樵夫吼着山歌,本待穿越谷中回转家里,才到谷口的时候,突然有些难以置信自己的眼睛。
只见到从前本是空无一人的山谷竟然有大军驻扎,才要惊呼,‘嗖’的一箭射来,正中咽喉。
樵夫捂住咽喉,软软的倒地,望着残阳的惨烈,心中茫然,不知道自己为何而死。
一士兵从谷中奔出,径直行到山腰处,望着一将军道:“程将军,这附近的猎户樵夫都被我们杀光,应无人再能走漏消息。”

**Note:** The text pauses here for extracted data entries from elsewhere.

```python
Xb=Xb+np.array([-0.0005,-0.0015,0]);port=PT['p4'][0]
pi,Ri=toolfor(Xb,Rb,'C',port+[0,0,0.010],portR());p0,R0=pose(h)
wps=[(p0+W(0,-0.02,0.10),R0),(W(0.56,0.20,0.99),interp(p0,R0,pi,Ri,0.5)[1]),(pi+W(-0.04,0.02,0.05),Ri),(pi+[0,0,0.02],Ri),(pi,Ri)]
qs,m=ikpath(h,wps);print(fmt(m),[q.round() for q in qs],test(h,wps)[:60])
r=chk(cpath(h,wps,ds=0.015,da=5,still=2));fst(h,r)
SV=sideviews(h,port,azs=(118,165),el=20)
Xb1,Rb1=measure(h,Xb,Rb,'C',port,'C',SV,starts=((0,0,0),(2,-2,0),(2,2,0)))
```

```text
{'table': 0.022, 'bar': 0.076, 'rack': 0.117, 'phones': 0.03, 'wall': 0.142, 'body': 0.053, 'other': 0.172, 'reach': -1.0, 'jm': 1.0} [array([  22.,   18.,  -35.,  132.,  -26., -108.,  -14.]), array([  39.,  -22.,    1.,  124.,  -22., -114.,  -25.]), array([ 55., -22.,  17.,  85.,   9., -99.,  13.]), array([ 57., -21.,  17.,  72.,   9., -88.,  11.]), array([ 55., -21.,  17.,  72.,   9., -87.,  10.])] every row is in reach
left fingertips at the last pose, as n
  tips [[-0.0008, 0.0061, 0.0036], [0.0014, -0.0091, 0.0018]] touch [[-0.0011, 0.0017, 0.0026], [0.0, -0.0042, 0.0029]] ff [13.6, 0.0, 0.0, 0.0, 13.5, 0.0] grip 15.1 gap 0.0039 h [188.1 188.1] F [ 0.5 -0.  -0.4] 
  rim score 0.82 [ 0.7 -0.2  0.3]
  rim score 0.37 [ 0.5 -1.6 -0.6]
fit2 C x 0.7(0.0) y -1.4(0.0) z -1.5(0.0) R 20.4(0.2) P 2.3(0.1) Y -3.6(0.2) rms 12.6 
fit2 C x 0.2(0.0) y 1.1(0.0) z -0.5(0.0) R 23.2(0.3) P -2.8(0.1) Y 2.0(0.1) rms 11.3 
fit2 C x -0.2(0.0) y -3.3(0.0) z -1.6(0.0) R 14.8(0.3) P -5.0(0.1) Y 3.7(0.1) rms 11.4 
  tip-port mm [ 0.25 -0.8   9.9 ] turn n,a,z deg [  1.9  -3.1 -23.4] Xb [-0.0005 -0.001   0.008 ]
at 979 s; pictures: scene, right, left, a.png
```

程咬金身着铠甲,立在山腰处,远望襄阳城的方向,轻声道:“我知道了,你下去吧。吩咐兵士莫要生火,违令者斩。暂且休息,酉时准备,马衔枚,人衔草,准时出发。”
士兵应声,急急的下山。山风吹拂,衣袂飘起,程咬金一颗心多少有些激动,李密要攻打襄阳,这倒出乎他的意料。
可蒲山公足智多谋,向来能人所不能吧。
能人所不能?想到这里的时候,程咬金又想到了萧布衣,无奈的摇头。一山容不得二虎,李密和萧布衣迟早一战,倒没有想到李密这么快的宣战。
孤零零的望着襄阳城的方向,程咬金突然觉得这场景有些熟悉,到底在哪里见过呢,程咬金陷入了沉思。
突然想到了,那是张将军站在方山的时候,也是和自己这时一样吧。
张将军当时虽身边有了三将,可都离他很远,就和自己现在孤单一人没有区别。
三将其实心思早不在征讨身上,可张将军睿智如斯,怎么会看不出来?或许,有时候,有些人,到了无奈之处,都是不免自欺欺人吧。
张将军?想到这三个字的时候,程咬金嘴角有了淡淡的苦意,转瞬又笑笑,喃喃道:“我不是罗士信,我也不是秦叔宝!”
话音微弱如丝,日头终于从西山而落,山谷没了光辉,笼罩在朦朦的夜色之中。
山风又起,初春的天气,有点寒……
※※※
入夜,徐世绩坐镇将军府,眉头微蹙,处理着书案上的公文,不时的写上几笔。
如今大业伊始,百废俱兴,他必须全力以赴的应对,这才能不负萧布衣的重托。
杜如晦掌管三郡人员的选拔和任用,魏征负责出军后勤工作,这些事都是繁杂非常,却也需要有能力之人才能做的井井有条,他却是负责三郡的总调度以及对沿边各郡的详细分析。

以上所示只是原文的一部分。